Como principal meio de transporte, o trem sempre foi presente na vida dos paracambienses, além da história da cidade ser erguida pelos trilhos. Construído entre 1858 e 1861 pela Estrada de Ferro Dom Pedro II, o ramal Paracambi foi um dos primeiros ramais implantados pela companhia e de suma importância para o país.
História das estações do ramal:
Como ramal terminal, foi desenvolvido para ter um melhor acesso na região pertencente ao Vale do Café. A Estação dos Macacos – primeiro nome dado à estação de Paracambi – foi inaugurada em 1861 e contou com a presença do então imperador do Brasil Dom Pedro II, que era desenvolvedor do projeto da estrada de ferro. Na primeira década do século XX, passou a ser chamada de Paracambi, porém, entre os anos 1940 ganhou o nome de Tairetá, somente nos anos de 1960 voltou ao nome original, Paracambi. Durante muitos anos a linha de trem não terminava no centro da cidade, havia um bonde que levava até a Fábrica Brasil Industrial para ajudar do escoamento da produção.
A estação do bairro Lages é uma das mais antigas do Brasil, construída em 1858 para ajudar na construção do ramal. Inicialmente, denominada Nicanor Pereira e posteriormente mudado para Lages – por conta do rio Ribeirão das Lages -, a estação também servia como baldeação para um extinto ramal que levava até a represa na companhia Light – Ribeirão das Lages. Como afirma Clélia Ramos no livro História de Paracambi, “a Central do Brasil e a Light construíram uma linha particular para a passagem do trem de Ferro, ligando Lages a Ribeirão das Lages, conhecida como represa do Fontes. ”
A estação Dr. Eiras, foi construída em 1967 para ser o principal meio de acesso ao hospital psiquiátrico. Depois do fechamento do hospital, em 2004, o tempo foi deteriorando a plataforma e hoje as composições não realizam parada na mesma.

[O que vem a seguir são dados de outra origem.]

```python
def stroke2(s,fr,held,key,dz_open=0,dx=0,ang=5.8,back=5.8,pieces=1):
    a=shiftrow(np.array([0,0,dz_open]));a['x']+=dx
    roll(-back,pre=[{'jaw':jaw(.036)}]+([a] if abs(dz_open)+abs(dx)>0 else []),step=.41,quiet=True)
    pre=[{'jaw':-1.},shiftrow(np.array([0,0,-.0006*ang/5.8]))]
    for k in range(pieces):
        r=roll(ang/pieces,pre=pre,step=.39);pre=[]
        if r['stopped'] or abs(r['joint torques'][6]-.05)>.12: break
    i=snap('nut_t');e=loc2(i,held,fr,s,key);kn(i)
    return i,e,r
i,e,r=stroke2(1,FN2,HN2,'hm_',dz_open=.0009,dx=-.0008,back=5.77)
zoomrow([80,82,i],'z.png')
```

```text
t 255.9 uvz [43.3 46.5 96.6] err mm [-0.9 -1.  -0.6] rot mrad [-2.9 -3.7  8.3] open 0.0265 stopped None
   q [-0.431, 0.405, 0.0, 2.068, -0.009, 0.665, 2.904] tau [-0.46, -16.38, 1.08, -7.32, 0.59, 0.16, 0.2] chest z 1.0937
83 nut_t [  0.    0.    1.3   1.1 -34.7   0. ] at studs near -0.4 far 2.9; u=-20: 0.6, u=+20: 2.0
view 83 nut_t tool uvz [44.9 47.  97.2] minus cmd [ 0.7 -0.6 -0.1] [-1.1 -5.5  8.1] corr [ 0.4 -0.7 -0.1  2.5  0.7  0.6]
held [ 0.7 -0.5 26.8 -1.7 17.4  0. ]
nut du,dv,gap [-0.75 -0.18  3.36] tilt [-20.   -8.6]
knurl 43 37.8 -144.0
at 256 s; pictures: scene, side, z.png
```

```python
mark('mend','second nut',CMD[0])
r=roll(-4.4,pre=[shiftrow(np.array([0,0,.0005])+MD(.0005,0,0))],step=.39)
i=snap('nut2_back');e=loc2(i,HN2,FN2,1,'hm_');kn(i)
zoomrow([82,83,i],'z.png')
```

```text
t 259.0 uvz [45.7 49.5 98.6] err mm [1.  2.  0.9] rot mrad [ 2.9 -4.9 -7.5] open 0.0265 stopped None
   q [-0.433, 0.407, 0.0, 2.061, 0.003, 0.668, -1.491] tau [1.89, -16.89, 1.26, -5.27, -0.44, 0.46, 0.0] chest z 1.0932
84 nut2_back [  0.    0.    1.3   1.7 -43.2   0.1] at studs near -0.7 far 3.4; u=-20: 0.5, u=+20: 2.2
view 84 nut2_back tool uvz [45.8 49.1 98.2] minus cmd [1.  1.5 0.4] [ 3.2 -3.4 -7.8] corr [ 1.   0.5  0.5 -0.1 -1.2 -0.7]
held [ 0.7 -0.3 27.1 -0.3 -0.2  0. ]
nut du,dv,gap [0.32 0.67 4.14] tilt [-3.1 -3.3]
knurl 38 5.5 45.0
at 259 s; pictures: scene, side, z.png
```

Situação do ramal atualmente:
Mesmo após o fechamento da fábrica, no final dos anos 90, o ramal Paracambi ainda exerce suma importância e não só para os moradores da cidade, mas para muitos de outros municípios. Com a implantação de um grande polo educacional – Fábrica do Conhecimento – no início do ano 2000, que abriga instituições como IFRJ, Cederj, Faetec, Villa-Lobos e o Instituto Superior de Tecnologia. Após a implantação do polo, o ramal passou a ser o principal meio de transporte de inúmeros estudantes que em de outras regiões para Paracambi.
Hoje, maio de 2020, o ramal Paracambi é administrado pela SuperVia e encontra-se fechado devido a pandemia do novo coronavírus, deixando inúmeros paracambienses e moradores da região sem o seu meio de transporte primordial.